Observação 2 - O. V., 41 anos, branco, brasileiro, comerciante. Examinado em 9 de novembro de 1942 (Clínica particular). Há dois anos, pelo menos, vem sofrendo de crises anginóides e de hipertensão arterial (pressão máxima de 230 a 250, segundo refere). No dia 2-X-942, ao acordar, notou que os movimentos do lado direito executavam-se com dificuldade e irregularmente; o lado esquerdo do corpo apresentava-se "adormecido" e tinha a sensação de zumbido no ouvido esquerdo. Não conseguia falar, embora entendesse tudo o que se lhe dizia. Nos primeiros dias da moléstia, notou ainda diplopia, que posteriormente desapareceu; nega estrabismo. A fala tornou-se difícil e arrastada, confusa. Sensação vertiginosa rotatória quando estende a cabeça para trás. Engasga-se com facilidade, sem haver, contudo, refluxo de liqüido pelas narinas. Cefaléia difusa.

Antecedentes: passado venéreo acidentado; submeteu-se a prolongado tratamento anti-sifilítico. Exame clínico geral: Aparelho circulatório: hiperíonese da 2.a bulha aórtica. Pressão arterial: 190-115. Pulso: 96 batimentos por minuto.

Exame neurológico: Instabilidade na posição erecta, mesmo com alargamento da base de sustentação. Motricidade: força muscular conservada tanto nos membros superiores como nos inferiores. Manobras de Mingazzini, Barré, Raimiste negativas. A execução dos movimentos voluntários demonstra nítida ataxia, tipo cerebelar, a direita (dismetria pronunciada, assinergia, adiadococinesia). Tremor de oscilações amplas, no membro superior direito (verificado quando o paciente, sentado, apóia esse membro no leito pela palma da mão, conservando o antebraço ligeiramente fletido). Tono muscular ligeiramente diminuído à direita. Marcha difícil, necessitando apoio; desvios e alargamento da base. Palavra disártrica; lenta, anasalada e confusa. Refletividade: Sinal de Babinski nítido à direita, como também o sinal de Rossolimo. À esquerda, o reflexo cutaneoplantar apresenta-se geralmente em flexão, porém algumas vezes esboça-se extensão, rápida, do grande dedo; Rossolimo ausente desse lado. O sinal de Mendel-Bechterew não foi obtido em ambos os lados. Reflexos abdominais prejudicados. Cremastéricos presentes, praticamente iguais. Mediopúbico: nítidas as respostas superior e inferior direita. Reflexos osteotendíneos dos membros superiores pouco evidentes de ambos os lados. Patelares e aquileus vivos, especialmente à esquerda. Palmomentoneiro nítido dos dois lados. Não há clono nem automatismos. Sincinesias de coordenação presentes à direita (positividade das provas da adução e abdução associadas, de Cacciapuoti e Hoover). Sensibilidade: hipoestesia táctil, dolorosa e térmica em todo o hemicorpo esquerdo (subjetivamente, sensação de calor nessa região). Noção das atitudes segmentares e estereognosia conservadas. Sensibilidade óssea normal de ambos os lados. Distúrbios tróficos e vasomotores: ligeiro edema da mão direita. Pé e perna esquerdos mais frios que à direita. Sudorése igual nos dois lados.

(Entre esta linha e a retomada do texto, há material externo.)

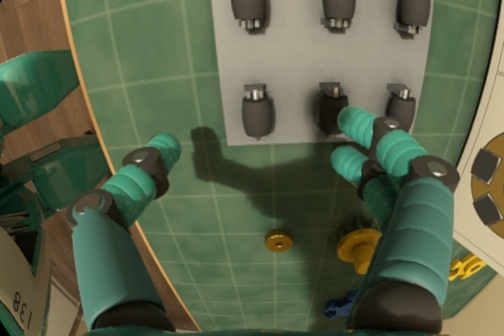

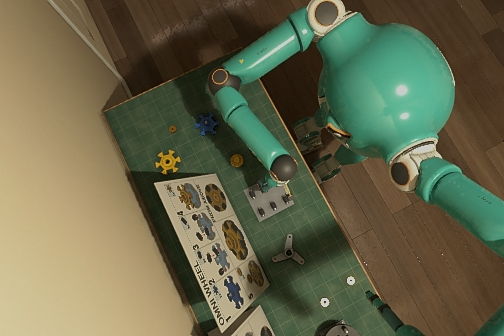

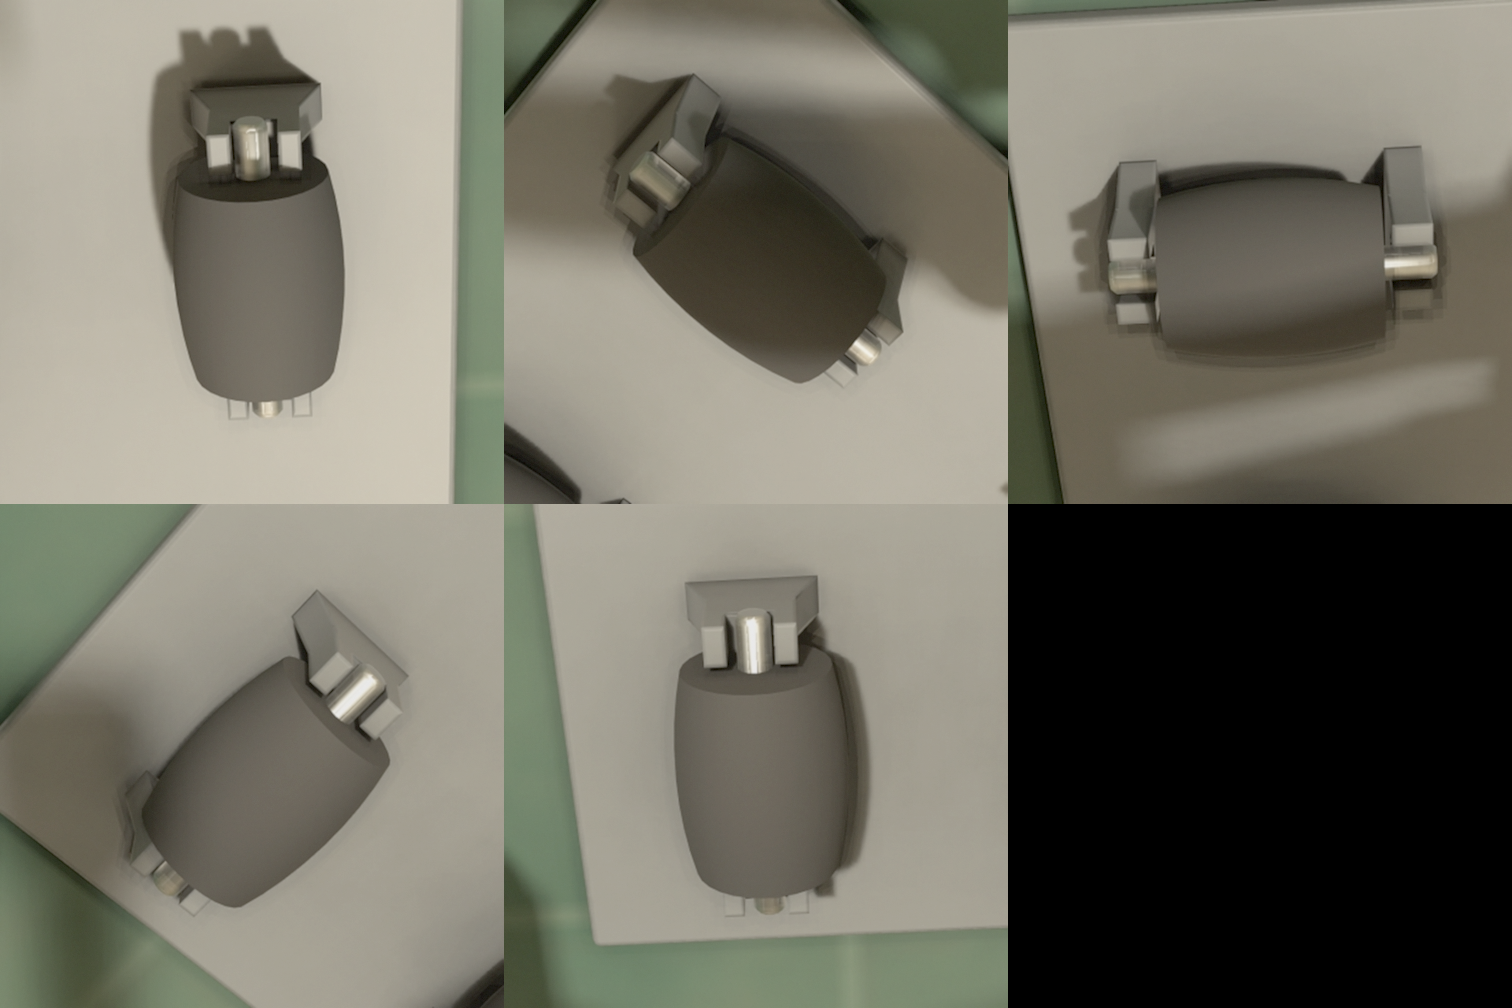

Exame neurotorrinolaringológico: (Rezende Barbosa) - "Congestão e hipoestesia da mucosa nasal à esquerda. Língua sem desvio da ponta, não atrófica, com movimentos conservados, Hipoestesia da mucosa bucal, palato, faringe e laringe à esquerda. Palato mole lerdo, com discretíssima paresia à esquerda? Nistagmo do palato mole, inclusive úvula, com componente rápido para a direita. Parede posterior da faringe lerda à esquerda. Hemilaringe esquerda lerda. VIII par craniano: Cocleares: OD: audição no limiar da normalidade, com voz cochichada a 4 metros. OE: hipoacusia tipo percepção, com voz cochichada a 40 centímetros, diminuição da percepção para C5. Rinne positivo, Weber lateralizado do lado direito e Schwabach diminuído. Vestibulares: ausência de nistagmo espontâneo. Prova calórica fria: 20 cc. e cabeça 60° atrás. OD: após 10", nistagmo horizontal para o lado oposto durante 1'34", média frequência, boa intensidade, rítmico. Sensação vertiginosa rotatória típica, idêntica à espontânea, sem qualquer reação motora. OE: após 9", idem, idem, para o lado oposto durante 1'32". Idem, idem, idem. Conclusões: Em resumo, há: hipoestesia dos territórios mucosos à esquerda; discreta paresia do véu mole, parede posterior ia faringe e laringe esquerdas; nistagmo do véu do paladar (movimentos mioclôlicos); hipoacusia, tipo percepção, à esquerda; sistemas vestibulares respondendo dentro de cifras normais".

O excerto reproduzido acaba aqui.